Friday, January 6, 2012

Devil will devour her anyway


Last Sunday evening I was at my sister’s place, Changbangdu for dinner.  Lisa, her 8-year old daughter was tellingly excited to have me visiting them. Each time I visit them, for, I always surprise her with sweets, cakes and gifts. She is alert and bright. And keenly observant.

My sister and her husband are not book smart. They are not widely read. So like any usual Bhutanese conversation, we set onto talking about our works and family.  

Dinner was over. My niece, Lisa started playing toys with her three friends from the neigbour houses in her room. Oh, her room is full of toys, fairytale books, paints, teddy bears. And the walls papered with fairytale characters, super heroes.

Light went off. Suddenly. The children shrieked in noisy jerks. And frenziedly, they busted in the living room where we were seated on the couch, still talking. Their panic was further appalled when one child yelled, “Bhoot! Bhoot!” as if she was calling out for ghost. All I could sense in their eyes was increasing fear.

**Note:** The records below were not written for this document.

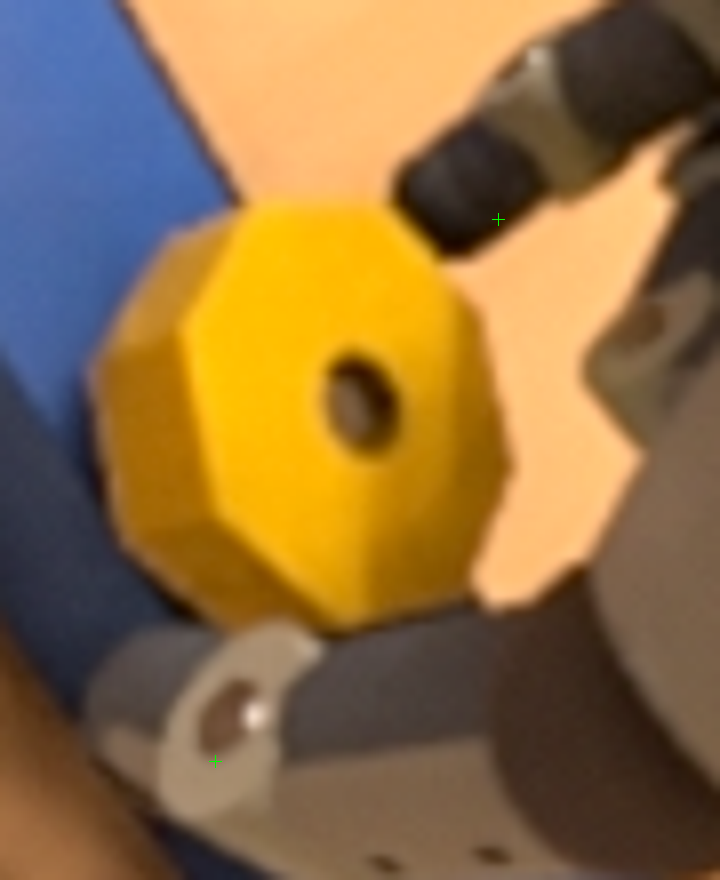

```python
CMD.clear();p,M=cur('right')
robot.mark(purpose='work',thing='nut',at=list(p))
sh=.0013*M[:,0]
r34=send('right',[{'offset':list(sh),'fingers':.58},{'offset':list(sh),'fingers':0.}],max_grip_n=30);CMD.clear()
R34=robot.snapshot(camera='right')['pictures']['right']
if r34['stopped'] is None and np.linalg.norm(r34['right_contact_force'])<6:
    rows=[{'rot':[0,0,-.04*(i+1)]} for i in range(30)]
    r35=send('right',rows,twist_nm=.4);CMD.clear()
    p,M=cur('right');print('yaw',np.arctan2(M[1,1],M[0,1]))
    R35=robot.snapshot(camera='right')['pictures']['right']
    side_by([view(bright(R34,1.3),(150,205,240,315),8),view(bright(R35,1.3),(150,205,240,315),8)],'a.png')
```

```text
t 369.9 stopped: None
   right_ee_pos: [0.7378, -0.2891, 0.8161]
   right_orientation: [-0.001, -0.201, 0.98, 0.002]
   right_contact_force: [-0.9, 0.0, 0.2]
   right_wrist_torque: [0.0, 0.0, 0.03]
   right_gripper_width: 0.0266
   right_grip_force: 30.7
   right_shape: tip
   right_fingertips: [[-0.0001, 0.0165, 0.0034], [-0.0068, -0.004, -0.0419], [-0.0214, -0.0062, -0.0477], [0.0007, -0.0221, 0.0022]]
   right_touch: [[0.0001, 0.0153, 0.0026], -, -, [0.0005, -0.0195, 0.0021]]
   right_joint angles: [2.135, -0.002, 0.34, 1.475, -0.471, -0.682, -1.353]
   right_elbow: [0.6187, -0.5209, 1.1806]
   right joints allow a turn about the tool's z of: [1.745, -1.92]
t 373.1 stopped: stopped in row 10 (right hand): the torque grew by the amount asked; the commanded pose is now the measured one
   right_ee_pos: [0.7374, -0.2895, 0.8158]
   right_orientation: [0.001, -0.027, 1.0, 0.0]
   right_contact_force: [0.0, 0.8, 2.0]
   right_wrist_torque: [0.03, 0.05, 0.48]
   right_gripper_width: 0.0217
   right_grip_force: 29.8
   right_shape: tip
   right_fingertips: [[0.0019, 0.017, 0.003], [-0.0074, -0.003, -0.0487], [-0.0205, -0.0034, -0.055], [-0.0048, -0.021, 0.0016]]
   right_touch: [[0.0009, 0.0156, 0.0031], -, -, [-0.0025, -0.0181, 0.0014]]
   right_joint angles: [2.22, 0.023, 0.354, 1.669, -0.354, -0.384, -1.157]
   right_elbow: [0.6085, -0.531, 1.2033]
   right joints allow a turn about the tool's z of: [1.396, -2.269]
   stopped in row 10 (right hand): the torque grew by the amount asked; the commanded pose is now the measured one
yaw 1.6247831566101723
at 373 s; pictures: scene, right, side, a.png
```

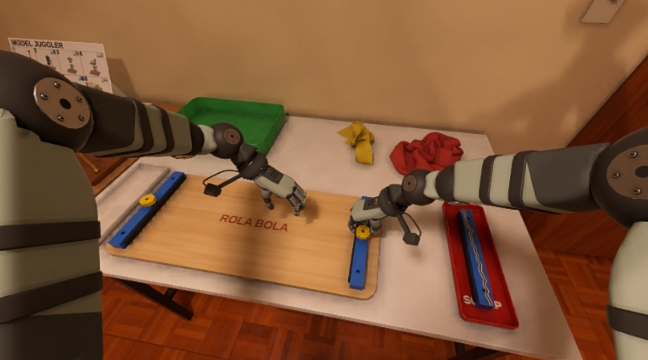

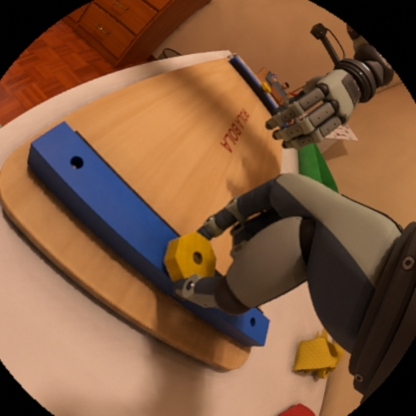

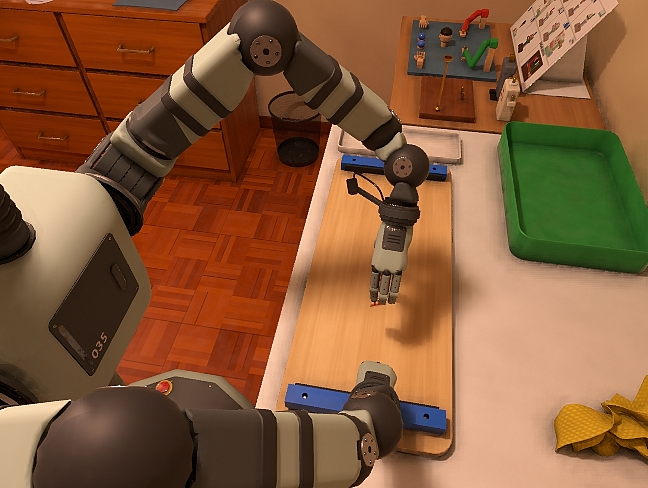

But to my pleasant surprise, when her friends were trembling in horror, Lisa was standing at the door, just aloof and unafraid. Only her eyes containing curiosity. The curiosity, understandably, to know why her friends were screaming.

She marched briskly towards me. Crawled onto my lap, she whispered in my ear, “Uncle, what’s bhoot?” I watched her, strangely shocked. Well, I found that she was not remotely aware of ghost. And of course of fear, of horror. I had the answer, but I was perfectly aware that to let her know about ghost at her age may cause her damage. Scratching my head, I answered, “Umm…bhooth is something…not good.”

I quickly threw a warm hug, though. Ah, a smart way to bamboozle kids. And how sweet, she looked entirely assured, convinced. Light came. She marched back to her room and resumed playing toys. 

Lisa has been predominantly brought up in an environment where she was only taught to experience love, kindness, gratefulness, beauty, gentleness, happiness and discipline. Her parents have never taught her about ghost, fear, horror, anxiety and hatred. Creating a good environment, teaching them good manners and protecting them from the negative influences; however, we can shape our children’s life.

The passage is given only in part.